Experimental and Theoretical Examination of DNA‐Binding Properties of Ruthenium(II)–Hydrazine Complexes

The DNA‐binding properties of four Ru II –hydrazine complexes [{RuCl(η 6 ‐ p ‐cymene)} 2 (μ‐Cl)(μ‐L 1 ‐κ 2 N , N′ )]Cl (1, L 1 : 3,4‐dimethylphenylhydrazine) and [RuCl 2 ( η 6 ‐ p ‐cymene)(L 1−3 ‐κ N )] complexes (2, L 1 ; 3, L3: 3‐chlorophenylhydrazine; 4, L 3 : 3‐nitrophenylhydrazine) were explored through a combination of fluorescence spectroscopy, molecular docking, and Our own N‐layered Integrated molecular Orbital and Molecular Mechanic (ONIOM)‐based quantum mechanics/molecular mechanics (QM/MM) simulations. Ethidium bromide (EtBr) displacement assays revealed that all compounds interact with DNA, with calculated quenching constants ( K SV ) ranging from 2.44 to 4.79 × 10 4 M. The results led to the conclusion that all complexes interact with DNA with similar strength, although subtle differences were explained by the present structural groups and molecular electrostatic potential (MEP) maps. The presence of nitro and chloro substituents was important for the weak interactions with DNA, leading to partial removal of EtBr.
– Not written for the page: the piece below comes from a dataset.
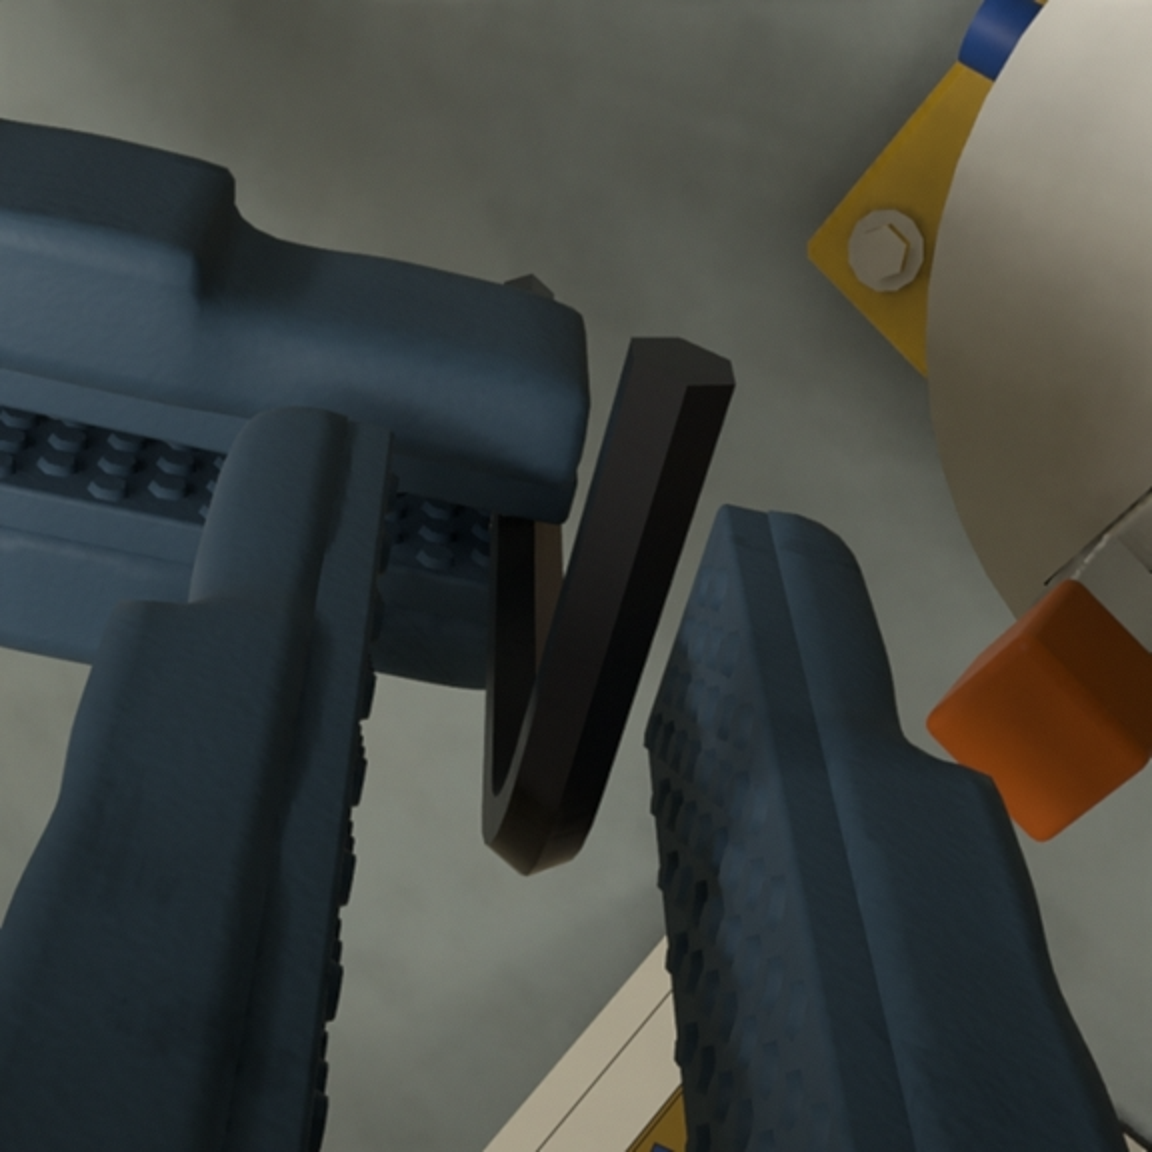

Computational studies supported the experimental findings. Molecular docking confirmed minor groove binding for all four complexes, with favorable interaction geometries and binding energies. Complex 3 stood out, with the most negative docking score (Δ G bind = –38.2 kJ mol −1 ). The docking simulations with RNA, triplex DNA/RNA, and quadruplex DNA/RNA additionally proved that the size of the complex and the presence of substituents were determinants of selectivity. Further refinement using ONIOM‐based QM/MM calculations yielded interaction energies with DNA that matched previous results, identifying compound 3 as the most stable DNA‐binding species (Δ E = –532.7 kJ mol −1 ). The correlation between spectroscopic and theoretical results highlights the role of Ru II ‐hydrazine ligand structure in modulating DNA affinity. Complex 3, bearing electron‐donating hydrazine functionality and favorable spatial orientation, emerged as a promising candidate for further development in DNA‐targeted therapies.